Additionally, we can expect to see some attendees eventually rise to high positions in their governments, if they are not in such positions already. For example, when he was still a rather obscure governor of the small state of Arkansas, Bill Clinton attended the 1991 conference. The next year he was elected president of the United States, defeating another former attendee, George Herbert Walker Bush. In 1964, and again in 1966, Gerald Ford was at the meeting. Less than a decade later, he was president of the United States.

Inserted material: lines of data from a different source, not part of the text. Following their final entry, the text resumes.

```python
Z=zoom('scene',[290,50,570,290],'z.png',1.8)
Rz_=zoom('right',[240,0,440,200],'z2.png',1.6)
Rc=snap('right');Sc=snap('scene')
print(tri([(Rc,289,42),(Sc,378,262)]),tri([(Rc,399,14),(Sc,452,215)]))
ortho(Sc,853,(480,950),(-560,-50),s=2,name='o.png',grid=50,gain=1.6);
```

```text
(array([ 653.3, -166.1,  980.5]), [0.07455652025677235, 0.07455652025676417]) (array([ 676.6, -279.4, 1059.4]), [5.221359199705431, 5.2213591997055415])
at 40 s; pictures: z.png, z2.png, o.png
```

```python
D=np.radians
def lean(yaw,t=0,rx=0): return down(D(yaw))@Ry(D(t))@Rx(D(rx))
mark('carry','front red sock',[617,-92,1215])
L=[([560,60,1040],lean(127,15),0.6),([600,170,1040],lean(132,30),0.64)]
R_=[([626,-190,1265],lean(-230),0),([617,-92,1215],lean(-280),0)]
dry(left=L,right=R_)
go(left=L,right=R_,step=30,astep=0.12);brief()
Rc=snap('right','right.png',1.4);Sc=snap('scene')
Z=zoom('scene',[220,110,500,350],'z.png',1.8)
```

These meetings are not just a long weekend of free-wheeling discussion of current events. The attendees are very powerful individuals in their own countries who are developing strategies to enlarge the scope of supernational “cooperation.” For all the media’s talk about “democracy,” the voice of the little guy and gal is not heard at these conferences. If you have ever wondered why certain issues — and certain positions on those issues — suddenly emerge and are parroted in the media, the corporate world, entertainment, and by those in government, you would probably know the answer if you could be a “fly on the wall” at one of these meetings.
As 19th-century British prime minister Benjamin Disraeli said, “Governments do not govern, but merely control the machinery of government, being themselves controlled by the hidden hand.” One wonders what Disraeli would have to say about the Bilderberg meetings.